Beacon Hill spent much of 2019 dealing with legislative priorities left over from the previous year, while setting up for some major debates to come in 2020. After a slow start, lawmakers were busy towards the end of this year, passing a number of important pieces of legislation that will affect the lives of Massachusetts students, drivers, workers and even smokers.

Many of the major bills member of the House and Senate will take credit for over the holidays were expected to pass before the July 2018 end of the Legislature's formal sessions but ended up being finished just prior to Thanksgiving 2019.

EDUCATION

The most significant policy change was years in the making, an additional $1.5 billion for cities and town school districts over seven years.

Last year's effort to rewrite the funding formula nearly became law in 2018, but the House and Senate failed to settle on a compromise plan for additional funds for English language learners, low income students and the rising costs of employee health care. In 2019, spearheaded by Wellesley Rep. Alice Peisch and Winchester Sen. Jason Lewis, legislative leaders made their major concessions before sending bills to their respective chambers and the end result was a relatively smooth process that lead to a new commitment to the state's K-12 education system.

VAPES

A public health crisis spurred policymakers into action with urgency this year when nicotine vaping was suspected of causing deadly respiratory disease across the country.

Gov. Charlie Baker unilaterally banned all vape sales, something no other state repeated, while lawmakers swiftly passed a new law adding a 75 percent tax to vapes, adding new regulations for their sale and banning all flavored tobacco products.

The flavor ban, a priority of medical groups and public health advocates, including menthol cigarettes and chewing tobacco, products that were exempted from previous crackdowns on flavoring.

LEFTOVERS

Several other new laws from 2019 were expected to receive passage by the General Court the year prior, but were held up.

A law allowing labor unions to recoup some funds spent on behalf of workers who chose not to be part of the union was a top labor priority and reaction to the Supreme Court's decision in the Janus case.

A ban on gay conversion therapy very nearly passed at the eleventh hour last year, but was delayed by a conservative House Republican until time ran out on the Legislature's January-to-August work calendar.

And after years of complaints that the state's texting ban on drivers was unenforceable, the law was changed to bar drivers from holding any electronic device.
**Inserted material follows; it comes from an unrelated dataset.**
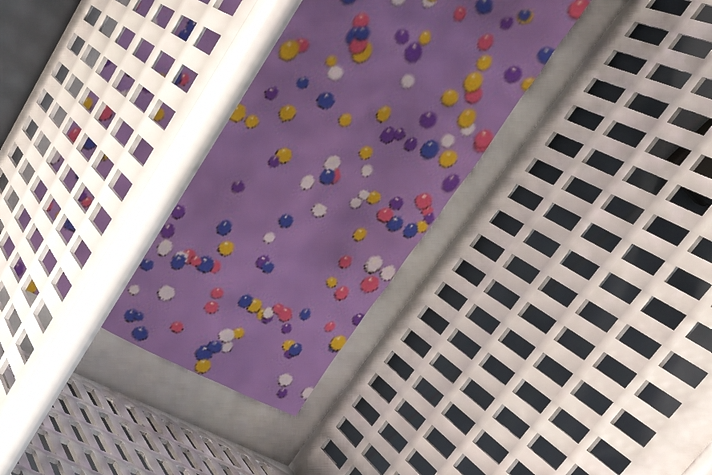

The distracted driving bill had been hung up over concerns a new stopping power for police would lead to increased racial discimintion. The compromise law will analyse some data about where stops occur and who they happen to, but did not satisfy civil rights groups looking for a more robust study of racism in local policing.

POT AND GAMBLING

In 2019, the number of recreational cannabis dispensaries licensed for business increased more than tenfold, setting up a new tax generating industry for the state under the Cannabis Control Commission. The CCC weighed for further expansion of cannabis sales throughout the year, considering social consumption "cafes," home delivery and access to the industry for populations most affected by years of prohibition.
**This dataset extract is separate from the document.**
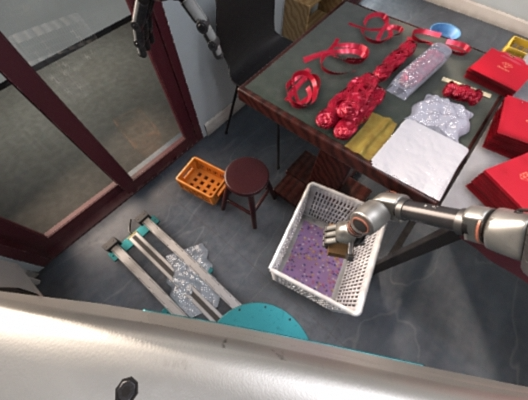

Casino gambling also expanded in Massachusetts in 2019 with the opening of the Encore casino in Everett. The gaming palace on the Mystic River, along with a slots parlor in Plainridge and smaller MGM casino in Springfield, completes the state's initial plan for establishing a gaming industry. Building a third resort casino in Southeastern Massachusetts is still legally an option that could occupy the gaming Commission in 2020 and beyond.